- Digital cover

Single album by NewJeans
- Released: January 2, 2023
- Recorded: 2022
- Studios: Hybe Studio (Yongsan, Seoul)
- Genre: Pop
- Length: 6:37
- Language: Korean
- Label: ADOR
- Producers: 250; Park Jin-su;

NewJeans chronology
| New Jeans (2022) | OMG (2023) | Get Up (2023) |

Singles from OMG
- "Ditto" Released: December 19, 2022; "OMG" Released: January 2, 2023;

= OMG (single album) =

2023 single album by NewJeans

OMG is the first single album by South Korean girl group NewJeans.

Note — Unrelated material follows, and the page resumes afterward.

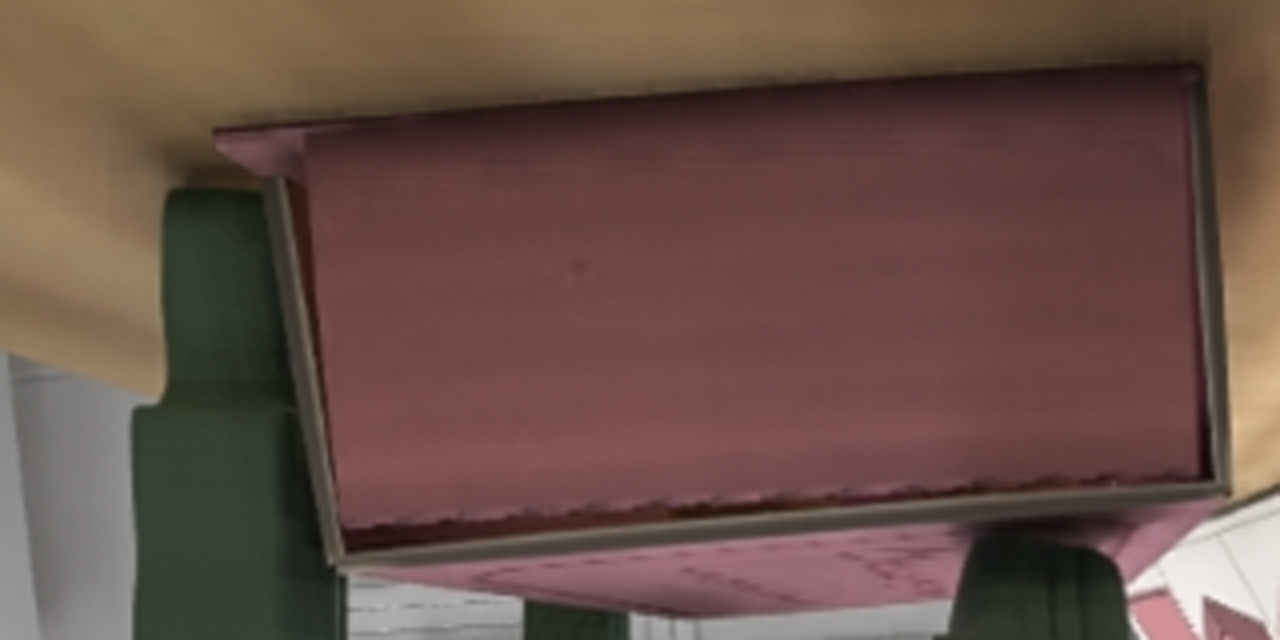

It was released on January 2, 2023, by ADOR. It contains the lead single of the same name and "Ditto", which was released prior to the single album on December 19, 2022.

Professional ratings
Review scores
| Source | Rating |
| NME | Star |

== Background ==
NewJeans released their first extended play New Jeans on August 1, 2022, which had a strong presence on charts globally and was met with commercial and critical success. In November 2022, Hybe Corporation, the parent company of ADOR, which is managed by Min Hee-jin, confirmed in an online briefing about the future of the company that the quintet would release a new single album in January.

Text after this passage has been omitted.